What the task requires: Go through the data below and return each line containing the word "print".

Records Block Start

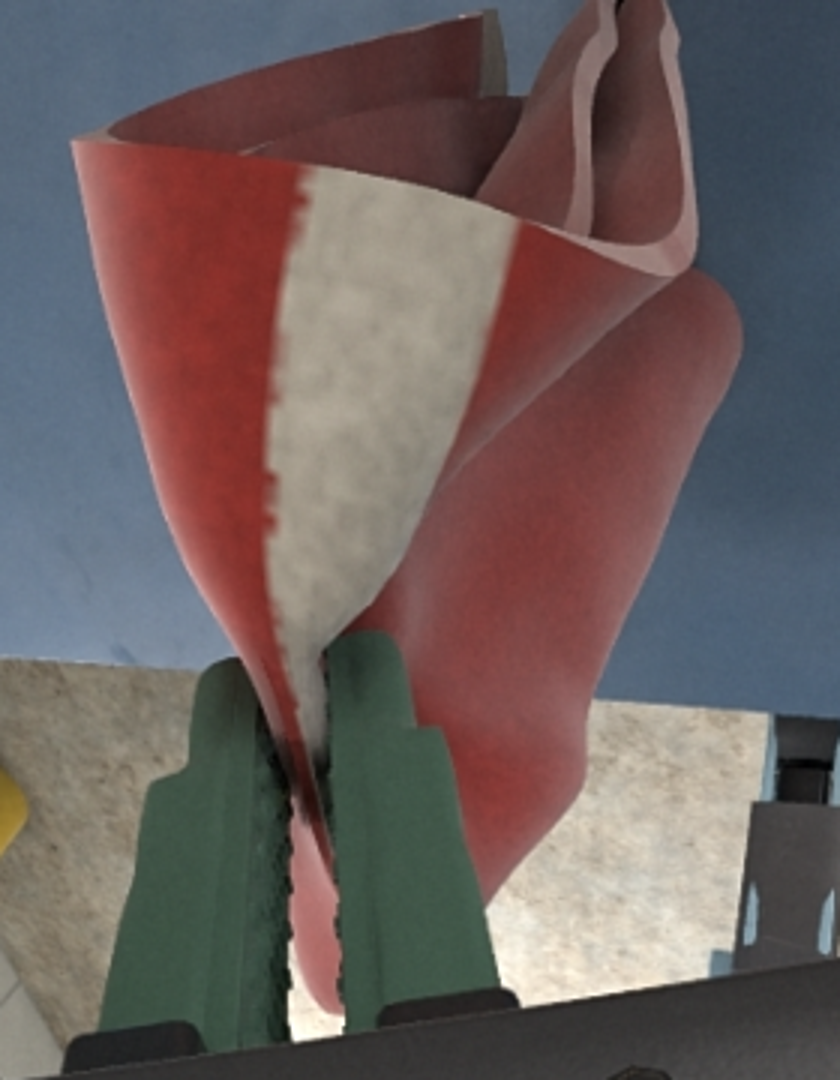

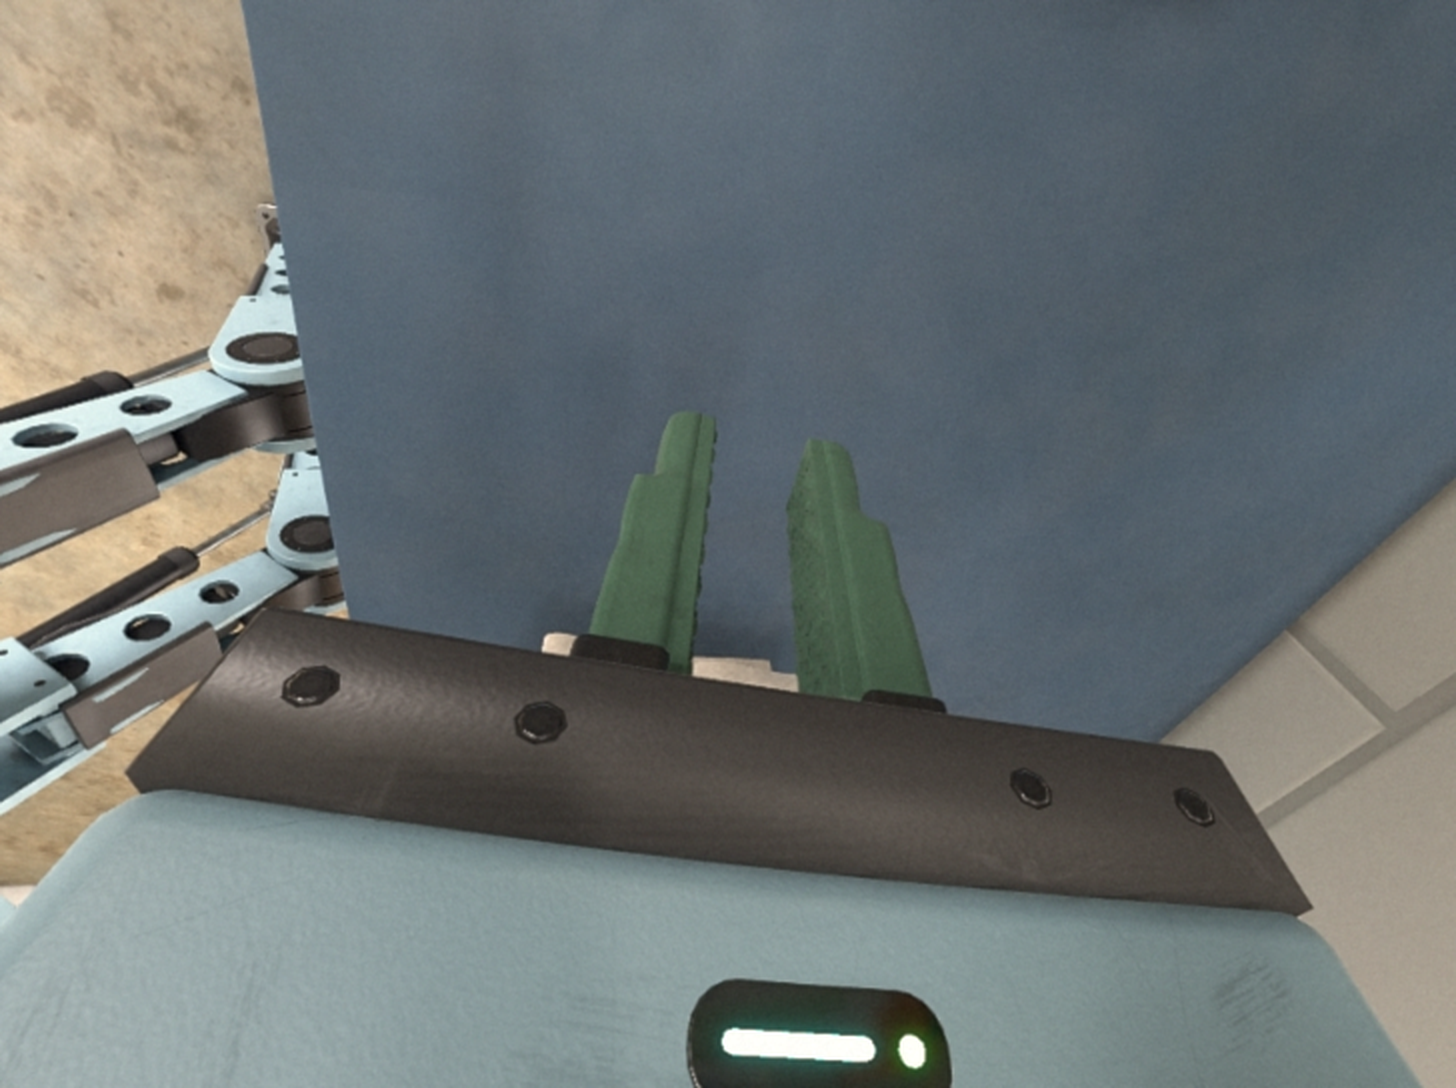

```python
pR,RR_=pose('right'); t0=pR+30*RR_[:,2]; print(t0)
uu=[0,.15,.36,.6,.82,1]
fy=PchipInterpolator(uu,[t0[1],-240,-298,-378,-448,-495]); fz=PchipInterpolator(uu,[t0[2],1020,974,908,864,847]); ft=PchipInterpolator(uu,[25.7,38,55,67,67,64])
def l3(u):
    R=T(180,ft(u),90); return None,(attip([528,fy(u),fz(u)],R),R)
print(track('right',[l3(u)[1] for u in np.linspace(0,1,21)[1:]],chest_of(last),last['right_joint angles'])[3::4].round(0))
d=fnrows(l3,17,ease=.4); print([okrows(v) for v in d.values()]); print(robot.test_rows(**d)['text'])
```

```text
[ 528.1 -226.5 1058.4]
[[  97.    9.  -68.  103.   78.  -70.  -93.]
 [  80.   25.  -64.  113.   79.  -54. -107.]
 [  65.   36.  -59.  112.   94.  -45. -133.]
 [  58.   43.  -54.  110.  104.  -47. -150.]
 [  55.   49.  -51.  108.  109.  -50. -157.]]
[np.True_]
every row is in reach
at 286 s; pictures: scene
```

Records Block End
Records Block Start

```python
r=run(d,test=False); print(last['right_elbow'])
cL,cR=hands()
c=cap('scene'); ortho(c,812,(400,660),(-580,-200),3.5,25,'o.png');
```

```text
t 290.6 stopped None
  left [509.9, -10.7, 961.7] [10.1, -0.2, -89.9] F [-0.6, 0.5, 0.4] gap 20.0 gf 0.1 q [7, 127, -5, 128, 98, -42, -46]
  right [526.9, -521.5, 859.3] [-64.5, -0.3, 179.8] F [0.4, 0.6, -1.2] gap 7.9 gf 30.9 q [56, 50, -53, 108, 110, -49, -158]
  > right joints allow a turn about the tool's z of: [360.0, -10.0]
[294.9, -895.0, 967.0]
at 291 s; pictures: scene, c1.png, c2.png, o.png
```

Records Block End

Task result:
pR,RR_=pose('right'); t0=pR+30*RR_[:,2]; print(t0)
print(track('right',[l3(u)[1] for u in np.linspace(0,1,21)[1:]],chest_of(last),last['right_joint angles'])[3::4].round(0))
d=fnrows(l3,17,ease=.4); print([okrows(v) for v in d.values()]); print(robot.test_rows(**d)['text'])
r=run(d,test=False); print(last['right_elbow'])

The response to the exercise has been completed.